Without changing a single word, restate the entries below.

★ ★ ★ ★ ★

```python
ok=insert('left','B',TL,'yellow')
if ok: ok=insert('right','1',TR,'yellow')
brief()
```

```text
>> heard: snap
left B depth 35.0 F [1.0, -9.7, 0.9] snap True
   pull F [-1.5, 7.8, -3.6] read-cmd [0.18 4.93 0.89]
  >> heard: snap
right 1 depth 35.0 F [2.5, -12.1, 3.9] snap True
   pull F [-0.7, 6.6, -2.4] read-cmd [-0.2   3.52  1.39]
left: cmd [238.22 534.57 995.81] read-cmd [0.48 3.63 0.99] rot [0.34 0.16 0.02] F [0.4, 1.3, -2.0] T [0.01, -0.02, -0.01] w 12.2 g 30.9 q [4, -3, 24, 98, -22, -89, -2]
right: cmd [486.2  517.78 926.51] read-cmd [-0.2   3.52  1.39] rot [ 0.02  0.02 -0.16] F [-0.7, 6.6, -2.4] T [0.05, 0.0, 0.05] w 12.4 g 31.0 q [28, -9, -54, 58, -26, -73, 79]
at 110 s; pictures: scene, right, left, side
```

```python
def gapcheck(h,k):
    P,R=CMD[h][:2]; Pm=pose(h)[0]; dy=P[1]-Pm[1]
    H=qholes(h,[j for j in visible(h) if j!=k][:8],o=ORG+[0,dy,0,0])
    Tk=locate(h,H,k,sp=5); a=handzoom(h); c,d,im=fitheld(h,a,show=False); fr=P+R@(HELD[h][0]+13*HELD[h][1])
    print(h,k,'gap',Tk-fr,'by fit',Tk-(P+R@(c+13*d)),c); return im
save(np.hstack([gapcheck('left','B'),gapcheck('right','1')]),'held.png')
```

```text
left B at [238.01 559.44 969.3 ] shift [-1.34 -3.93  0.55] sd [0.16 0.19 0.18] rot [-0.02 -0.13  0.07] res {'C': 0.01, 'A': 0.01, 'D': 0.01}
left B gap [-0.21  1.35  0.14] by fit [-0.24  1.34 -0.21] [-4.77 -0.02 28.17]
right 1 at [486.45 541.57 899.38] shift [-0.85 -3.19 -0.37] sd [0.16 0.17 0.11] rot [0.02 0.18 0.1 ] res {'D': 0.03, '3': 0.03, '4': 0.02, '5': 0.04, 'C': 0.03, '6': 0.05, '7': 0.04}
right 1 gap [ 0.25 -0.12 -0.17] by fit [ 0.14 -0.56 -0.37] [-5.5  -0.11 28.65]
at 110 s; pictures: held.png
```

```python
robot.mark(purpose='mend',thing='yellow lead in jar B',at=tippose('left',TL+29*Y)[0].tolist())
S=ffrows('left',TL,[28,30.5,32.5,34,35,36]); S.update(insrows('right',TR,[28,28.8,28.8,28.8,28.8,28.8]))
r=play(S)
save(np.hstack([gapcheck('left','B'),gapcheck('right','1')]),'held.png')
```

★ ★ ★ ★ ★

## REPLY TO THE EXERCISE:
```python
ok=insert('left','B',TL,'yellow')
if ok: ok=insert('right','1',TR,'yellow')
brief()
```

```text
>> heard: snap
left B depth 35.0 F [1.0, -9.7, 0.9] snap True
   pull F [-1.5, 7.8, -3.6] read-cmd [0.18 4.93 0.89]
  >> heard: snap
right 1 depth 35.0 F [2.5, -12.1, 3.9] snap True
   pull F [-0.7, 6.6, -2.4] read-cmd [-0.2   3.52  1.39]
left: cmd [238.22 534.57 995.81] read-cmd [0.48 3.63 0.99] rot [0.34 0.16 0.02] F [0.4, 1.3, -2.0] T [0.01, -0.02, -0.01] w 12.2 g 30.9 q [4, -3, 24, 98, -22, -89, -2]
right: cmd [486.2  517.78 926.51] read-cmd [-0.2   3.52  1.39] rot [ 0.02  0.02 -0.16] F [-0.7, 6.6, -2.4] T [0.05, 0.0, 0.05] w 12.4 g 31.0 q [28, -9, -54, 58, -26, -73, 79]
at 110 s; pictures: scene, right, left, side
```

```python
def gapcheck(h,k):
    P,R=CMD[h][:2]; Pm=pose(h)[0]; dy=P[1]-Pm[1]
    H=qholes(h,[j for j in visible(h) if j!=k][:8],o=ORG+[0,dy,0,0])
    Tk=locate(h,H,k,sp=5); a=handzoom(h); c,d,im=fitheld(h,a,show=False); fr=P+R@(HELD[h][0]+13*HELD[h][1])
    print(h,k,'gap',Tk-fr,'by fit',Tk-(P+R@(c+13*d)),c); return im
save(np.hstack([gapcheck('left','B'),gapcheck('right','1')]),'held.png')
```

```text
left B at [238.01 559.44 969.3 ] shift [-1.34 -3.93  0.55] sd [0.16 0.19 0.18] rot [-0.02 -0.13  0.07] res {'C': 0.01, 'A': 0.01, 'D': 0.01}
left B gap [-0.21  1.35  0.14] by fit [-0.24  1.34 -0.21] [-4.77 -0.02 28.17]
right 1 at [486.45 541.57 899.38] shift [-0.85 -3.19 -0.37] sd [0.16 0.17 0.11] rot [0.02 0.18 0.1 ] res {'D': 0.03, '3': 0.03, '4': 0.02, '5': 0.04, 'C': 0.03, '6': 0.05, '7': 0.04}
right 1 gap [ 0.25 -0.12 -0.17] by fit [ 0.14 -0.56 -0.37] [-5.5  -0.11 28.65]
at 110 s; pictures: held.png
```

```python
robot.mark(purpose='mend',thing='yellow lead in jar B',at=tippose('left',TL+29*Y)[0].tolist())
S=ffrows('left',TL,[28,30.5,32.5,34,35,36]); S.update(insrows('right',TR,[28,28.8,28.8,28.8,28.8,28.8]))
r=play(S)
save(np.hstack([gapcheck('left','B'),gapcheck('right','1')]),'held.png')
```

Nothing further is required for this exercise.